The codesign play: FP4 + DFlash + TileRT

The stated approach is a deliberate rejection of the specialized-hardware route. Xiaomi explicitly contrasts itself with Cerebras's wafer-scale integration and Groq's on-chip SRAM architecture, arguing it reached comparable extreme speeds through model-system codesign on off-the-shelf GPUs instead.

Three pieces do the work:

  • FP4 (MXFP4) quantization. At 1T parameters, the team argues even 8-bit (FP8/INT8) inference imposes prohibitive memory footprint and bandwidth pressure. Dropping to 4-bit directly cuts memory-access overhead, which is the real bottleneck for decode throughput on commodity hardware. They describe MXFP4 as a "widely validated, virtually lossless" format — though they also concede that naively applying FP4 across the entire model degrades complex reasoning, logic, and code generation. Because MiMo-V2.5-Pro is a Mixture-of-Experts model, the experts make up the vast bulk of parameters, which is where the aggressive quantization is targeted.
  • DFlash speculative decoding. A method based on block-level masked parallel prediction, designed to increase the number of accepted tokens per verification step. More accepted tokens per verify pass means fewer expensive full-model passes per generated token — the core lever in any speculative-decoding scheme.
  • TileRT. The system layer provides a tailored compilation engine and compute kernels optimized specifically for this novel quantization-plus-speculative-decoding pipeline. The claim is that the kernels are matched to the dynamic behavior of the algorithms rather than bolted on after the fact.

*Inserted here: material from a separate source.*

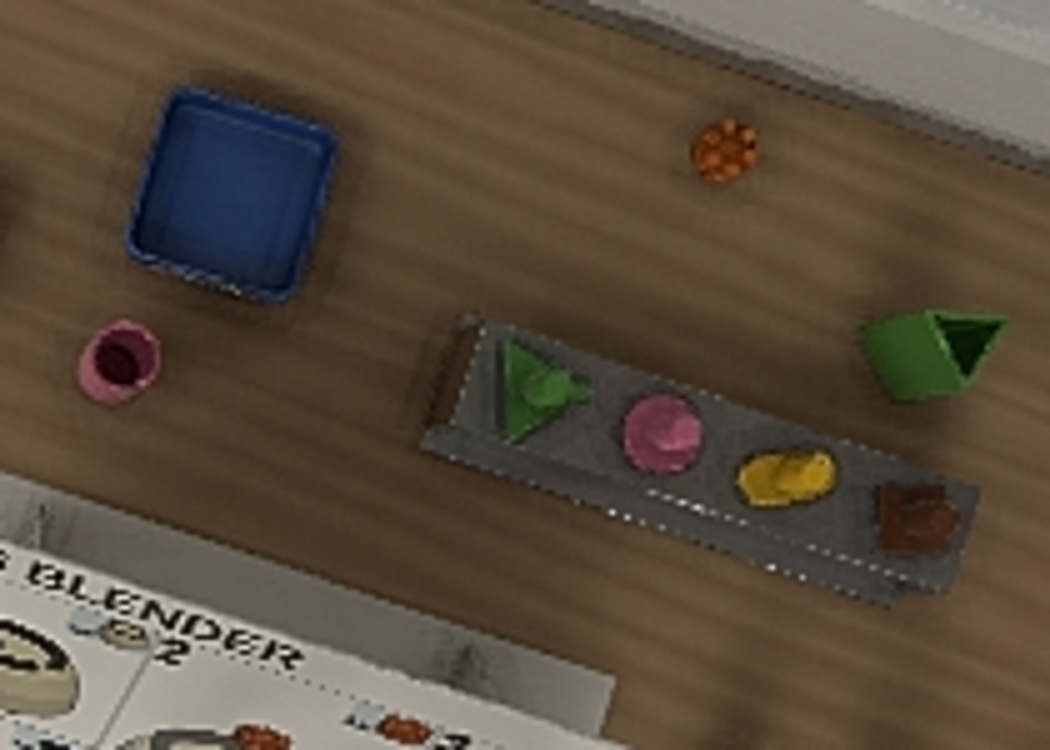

The combination is what gets them to 1000+ tps on one 8-GPU node — a claim worth independent verification, but a coherent one architecturally. Bandwidth-bound decode + 4-bit weights + a speculative decoder that lands long accepted blocks is exactly the recipe you'd expect for throughput at this scale.

Why throughput at 1T changes the calculus

Xiaomi frames the speed as a paradigm shift rather than a faster typewriter, and two of its arguments are concrete for developers.

First, inference-time compute as a quality lever. When generation is fast enough, you can run dozens of reasoning paths in parallel — Best-of-N or tree search — and verify and self-correct in the background within the same wall-clock budget. Raw speed effectively buys you depth of reasoning. If your eval harness already leans on sampling many candidates, cheaper-per-second tokens directly improve achievable quality at fixed latency.

Second, coding agents. Latency is the tax every agentic loop pays on each tool call and each generation step. At 1000 tps, the per-step wait that throttles autonomous coding workflows largely collapses. The blog also pitches real-time decision loops — fraud interception, bidding, interactive dialogue — though those are framed as possibilities, not benchmarked deployments.

The catch: a two-week, application-gated window

This is where production planners should slow down. UltraSpeed is not generally available. It ships as an application-based trial running only June 9–23, 2026 (UTC+8), with slots limited and submission no guarantee of approval. Xiaomi says it will prioritize enterprises and professional developers with genuine business needs via platform.xiaomimimo.com/ultraspeed.

Pricing is blunt: 3× the cost of MiMo-V2.5-Pro for roughly 10× the generation speed, API-only, with no Token Plan support. Approved users also get free Chat access at ultraspeed.xiaomimimo.com, capped at 10 queue entries per account per day, 30-minute sessions, and auto-release after 5 minutes idle.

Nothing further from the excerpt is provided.